I have performed many routine sports physicals in healthy kids who I encouraged to stay active and healthy. Every time I signed the “cleared for sports participation” line, I paused and thought about the limitations of screening tools for identifying risk factors for sudden cardiac death (SCD), a rare but devastating complication of a subset of cardiac conditions. One job of the primary care pediatrician is to find that high-risk needle in the haystack in healthy, resilient kids. Assessing risk of SCD, knowing the incidence of these “needles,” and understanding the limitations of screening tools are challenges for primary care physicians and outpatient cardiologists.
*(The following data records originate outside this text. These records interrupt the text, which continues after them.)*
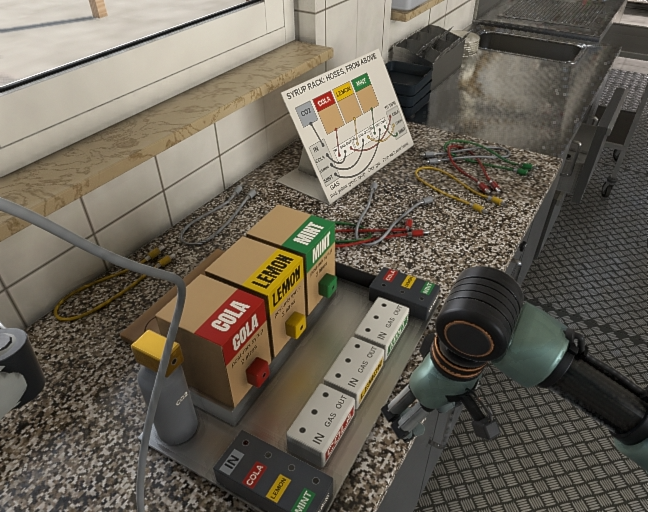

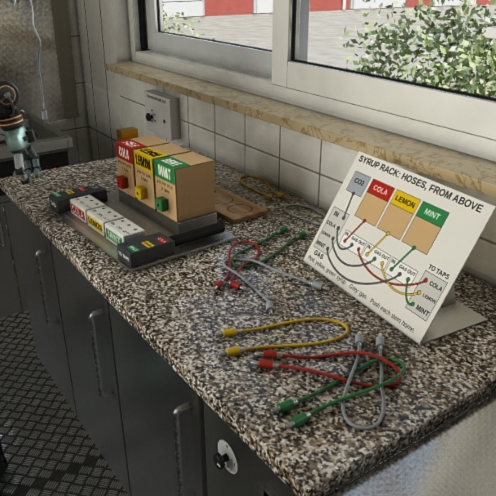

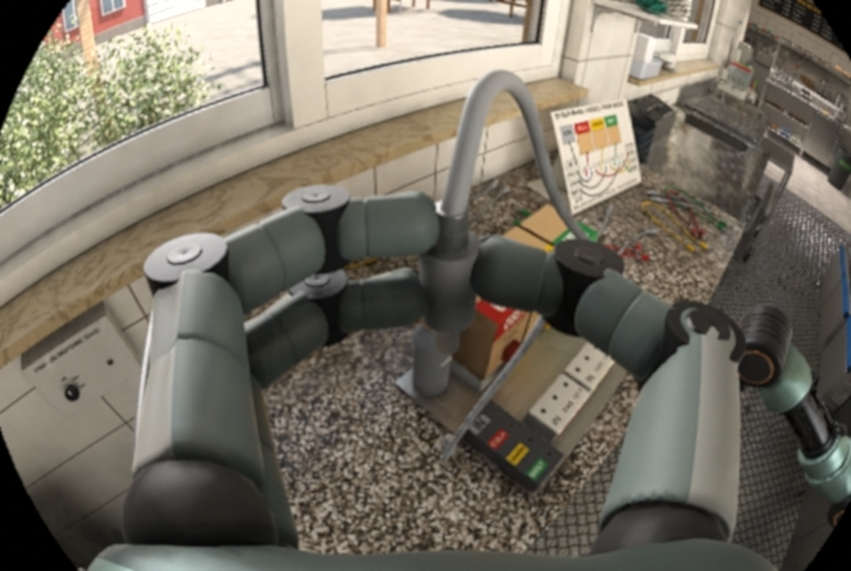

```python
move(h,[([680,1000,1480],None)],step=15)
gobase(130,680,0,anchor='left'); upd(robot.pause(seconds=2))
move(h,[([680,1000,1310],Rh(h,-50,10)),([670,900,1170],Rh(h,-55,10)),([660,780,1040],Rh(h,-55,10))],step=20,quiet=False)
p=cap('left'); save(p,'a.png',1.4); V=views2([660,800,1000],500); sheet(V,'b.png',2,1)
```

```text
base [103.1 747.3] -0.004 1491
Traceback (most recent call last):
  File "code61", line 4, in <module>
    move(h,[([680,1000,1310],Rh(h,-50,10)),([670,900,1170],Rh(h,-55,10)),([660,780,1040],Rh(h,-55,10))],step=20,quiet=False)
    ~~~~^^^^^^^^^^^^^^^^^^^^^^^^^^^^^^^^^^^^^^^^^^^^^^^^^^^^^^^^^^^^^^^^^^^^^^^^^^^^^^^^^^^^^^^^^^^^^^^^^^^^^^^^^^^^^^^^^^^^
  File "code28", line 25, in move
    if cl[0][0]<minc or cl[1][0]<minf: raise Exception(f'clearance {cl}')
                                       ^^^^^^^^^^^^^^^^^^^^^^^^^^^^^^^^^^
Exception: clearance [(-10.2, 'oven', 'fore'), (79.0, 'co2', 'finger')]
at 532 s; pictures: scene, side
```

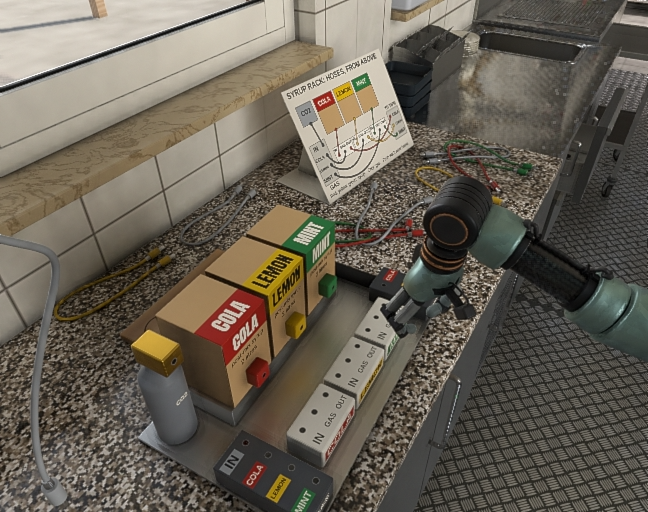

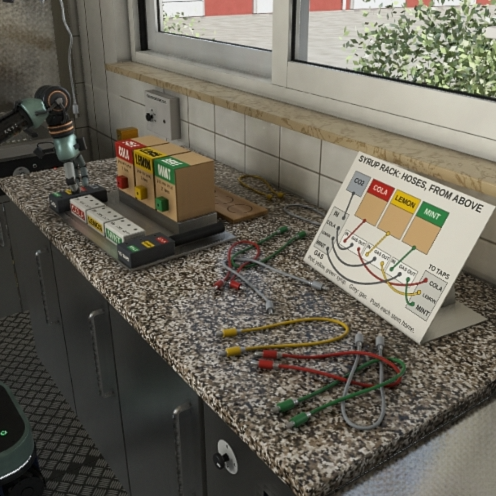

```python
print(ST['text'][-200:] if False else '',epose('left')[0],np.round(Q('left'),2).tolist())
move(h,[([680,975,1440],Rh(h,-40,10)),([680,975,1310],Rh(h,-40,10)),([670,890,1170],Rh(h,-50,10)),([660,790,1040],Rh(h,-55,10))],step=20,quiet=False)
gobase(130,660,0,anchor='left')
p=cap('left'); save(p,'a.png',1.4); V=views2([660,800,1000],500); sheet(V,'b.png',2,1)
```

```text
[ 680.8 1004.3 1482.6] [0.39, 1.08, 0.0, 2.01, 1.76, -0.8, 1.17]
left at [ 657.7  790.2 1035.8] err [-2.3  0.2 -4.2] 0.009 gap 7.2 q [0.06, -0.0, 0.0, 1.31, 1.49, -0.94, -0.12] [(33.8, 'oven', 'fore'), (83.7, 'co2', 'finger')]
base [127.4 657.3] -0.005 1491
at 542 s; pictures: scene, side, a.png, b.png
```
In a retrospective study published in this week’s NEJM, investigators from the Cardiology Clinical Academic Group at the St. George’s Hospital Medical School evaluated the effectiveness of cardiac screening and the incidence of SCD in in a cohort of screened, high-performing adolescent soccer players in the United Kingdom.
Malhotra et al. analyzed data from 11,168 screened soccer players (age range, 15–17, mostly male) in the English Football Association (FA) registry from 1996 through 2016. The FA has the largest mandatory cardiac screening program for adolescent athletes in the United Kingdom since 1996.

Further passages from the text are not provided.